@Diesel
I read the paper you posted about IHC loss and central gain. The following diagram provides me with a theory about what could happen with my problem over the course of years -- loudness hyperacusis getting worse and worse until it just breaks and I'm mostly deaf. It's not just IHC, but also the auditory nerve fibers.
Several things from your paper that I found interesting:
- Removing the third row of OHC from styrene administration does very little to decrease amplification
- The average 54 year old man has ~10% OHC loss and ~0% IHC loss, while the average 89 year old man has 10-40% OHC loss and ~10% IHC loss. There's also a huge gap in synapses lost, leading to the theory that synapse loss is a precursor to IHC loss.
I'm a little confused about your (and
@FGG's) theory regarding FX-322. So the hypothesis is that it
may work for IHC and do nothing or very little for OHC. If I am understanding the picture correctly, wouldn't it seem like if IHC are regrown, then the first layer of OHC will be regrown? But I thought the first two layers were the most important and the third layer wasn't.

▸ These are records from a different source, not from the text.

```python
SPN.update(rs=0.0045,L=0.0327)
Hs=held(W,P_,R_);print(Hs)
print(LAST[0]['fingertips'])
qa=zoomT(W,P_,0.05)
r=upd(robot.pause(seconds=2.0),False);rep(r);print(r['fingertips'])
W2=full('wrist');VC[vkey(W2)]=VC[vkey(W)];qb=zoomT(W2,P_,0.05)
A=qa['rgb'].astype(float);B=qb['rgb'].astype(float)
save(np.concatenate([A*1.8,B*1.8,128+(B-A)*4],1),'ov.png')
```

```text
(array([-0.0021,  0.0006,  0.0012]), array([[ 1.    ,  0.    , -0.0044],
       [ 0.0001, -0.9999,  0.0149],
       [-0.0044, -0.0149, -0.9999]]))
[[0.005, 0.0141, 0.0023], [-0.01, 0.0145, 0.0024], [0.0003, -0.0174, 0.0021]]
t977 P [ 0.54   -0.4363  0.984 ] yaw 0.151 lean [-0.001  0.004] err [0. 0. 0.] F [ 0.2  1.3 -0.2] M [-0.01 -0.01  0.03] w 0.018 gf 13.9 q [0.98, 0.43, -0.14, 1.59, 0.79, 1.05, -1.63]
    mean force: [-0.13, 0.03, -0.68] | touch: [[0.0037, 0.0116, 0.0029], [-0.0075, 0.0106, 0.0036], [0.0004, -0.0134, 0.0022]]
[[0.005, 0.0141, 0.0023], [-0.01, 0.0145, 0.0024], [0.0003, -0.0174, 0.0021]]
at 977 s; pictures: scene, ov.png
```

More doubts about the severe group: Okay, sure,
if IHC really are regrown first, then this is the group that should see the most cochlear gains. But will it show up even if it was there? I ask because there seems to be a sudden difference between little IHC loss accompanied by central gain versus so much IHC loss and disastrous WR scores. Is it possible that the drug helps IHC loss a
little bit, but not enough to really do anything?
That's not a defense of the drug, as it would still be a failure. I just don't really understand how the results are going to look so beautiful.
I'm also concerned about the one person from Phase 1/2 who had plenty low enough WR to improve, but didn't at all. Their improvement easily fell within the margin of error. What is going on with this person? It's just one person, but we are also using only three people to paint the drug in a positive light.